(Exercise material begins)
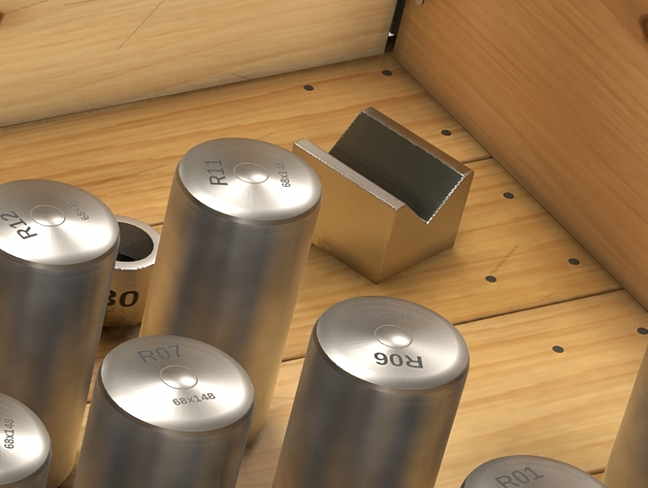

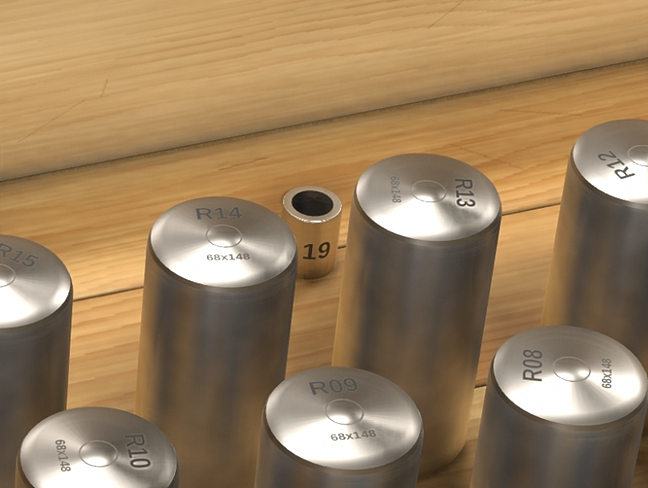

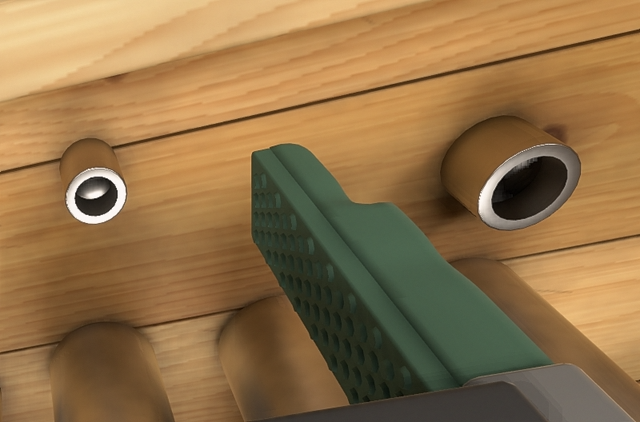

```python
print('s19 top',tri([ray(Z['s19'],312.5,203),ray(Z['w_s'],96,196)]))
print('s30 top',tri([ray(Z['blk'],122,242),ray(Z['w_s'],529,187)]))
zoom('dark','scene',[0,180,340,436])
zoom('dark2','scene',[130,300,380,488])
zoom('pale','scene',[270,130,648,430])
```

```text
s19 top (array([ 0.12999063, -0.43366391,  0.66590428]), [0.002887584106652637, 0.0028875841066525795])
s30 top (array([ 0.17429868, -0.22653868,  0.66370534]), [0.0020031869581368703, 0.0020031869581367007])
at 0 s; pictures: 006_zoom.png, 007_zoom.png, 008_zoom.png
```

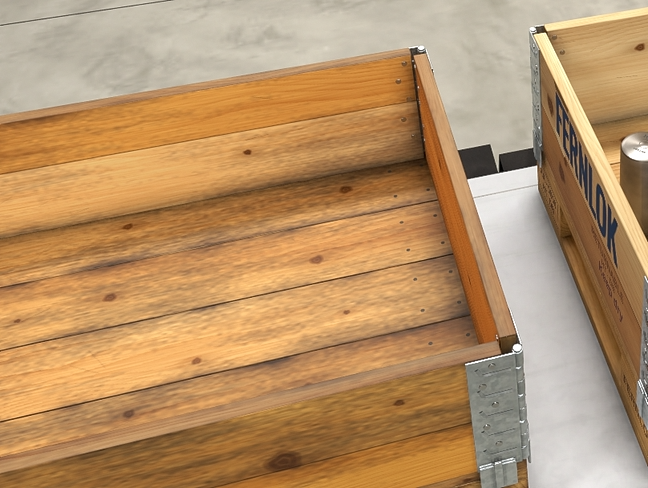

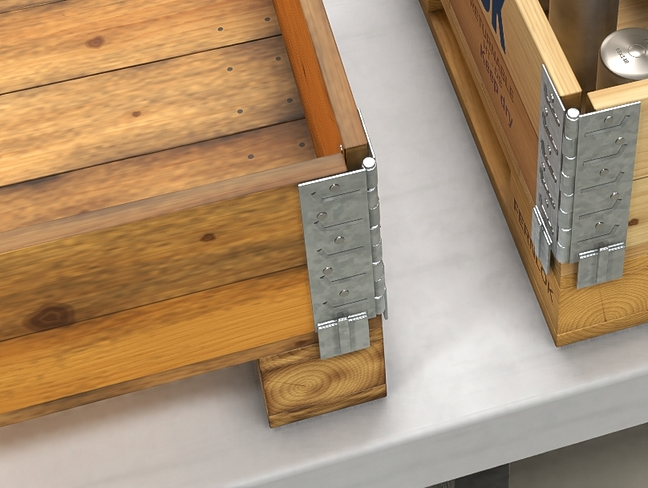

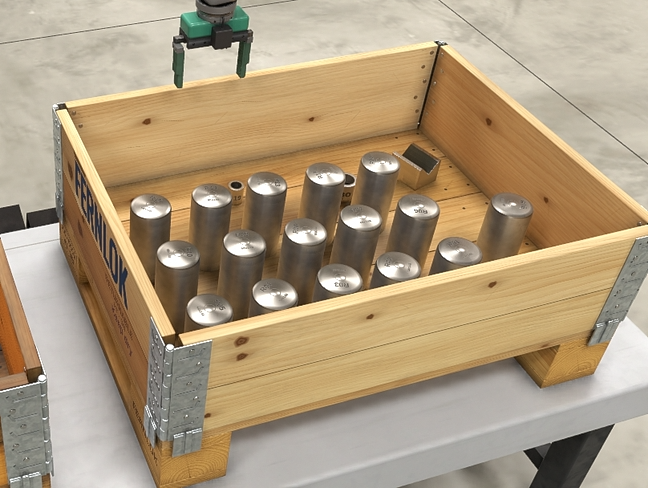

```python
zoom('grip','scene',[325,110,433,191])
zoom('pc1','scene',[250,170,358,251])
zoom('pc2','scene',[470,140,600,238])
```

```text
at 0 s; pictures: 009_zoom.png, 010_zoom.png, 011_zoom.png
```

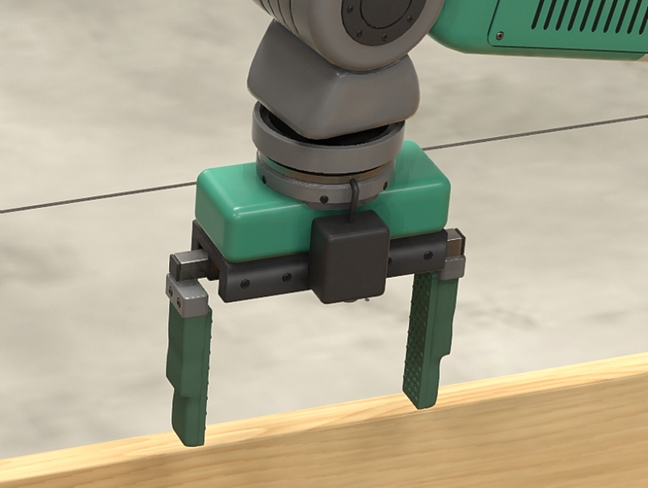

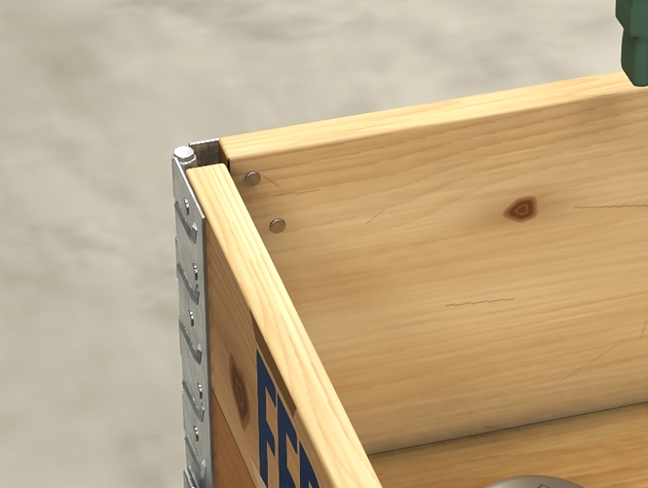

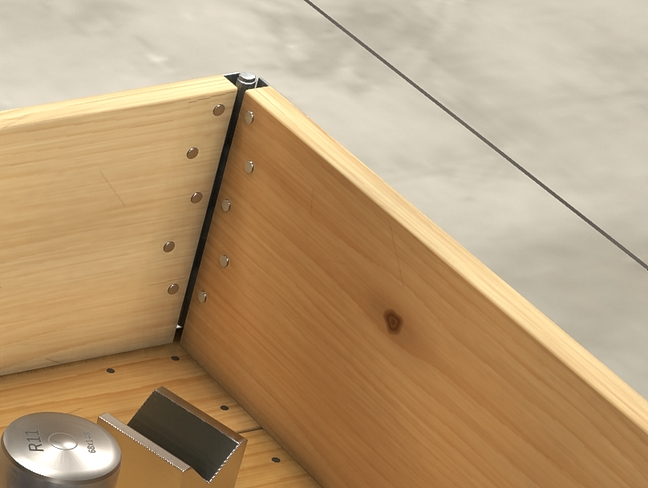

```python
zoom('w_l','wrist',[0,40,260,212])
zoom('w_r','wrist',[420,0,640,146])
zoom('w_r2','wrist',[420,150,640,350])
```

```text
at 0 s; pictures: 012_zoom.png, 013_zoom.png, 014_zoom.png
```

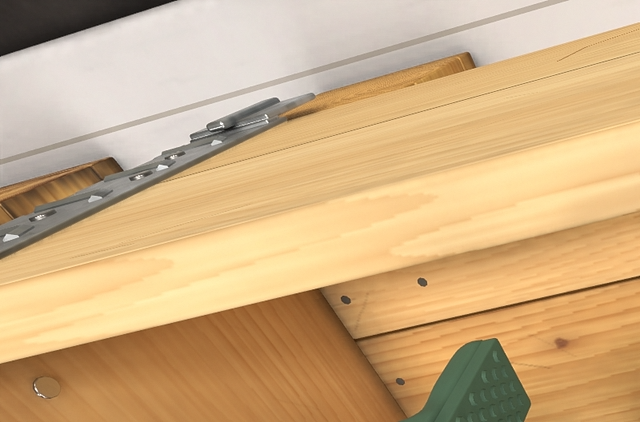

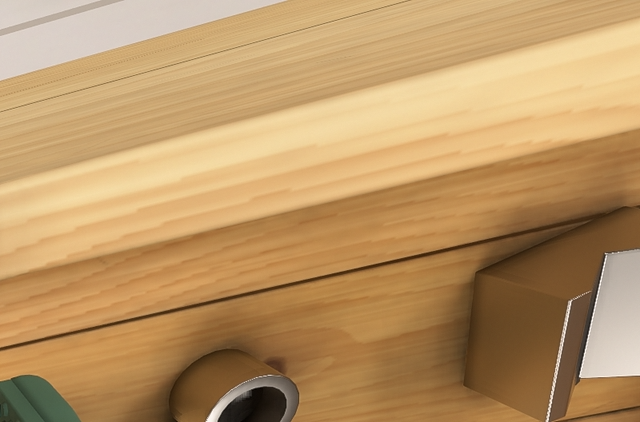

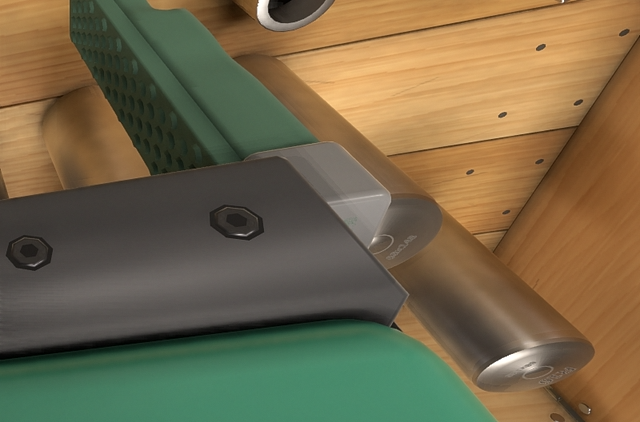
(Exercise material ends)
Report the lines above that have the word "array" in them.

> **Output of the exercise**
s19 top (array([ 0.12999063, -0.43366391,  0.66590428]), [0.002887584106652637, 0.0028875841066525795])
s30 top (array([ 0.17429868, -0.22653868,  0.66370534]), [0.0020031869581368703, 0.0020031869581367007])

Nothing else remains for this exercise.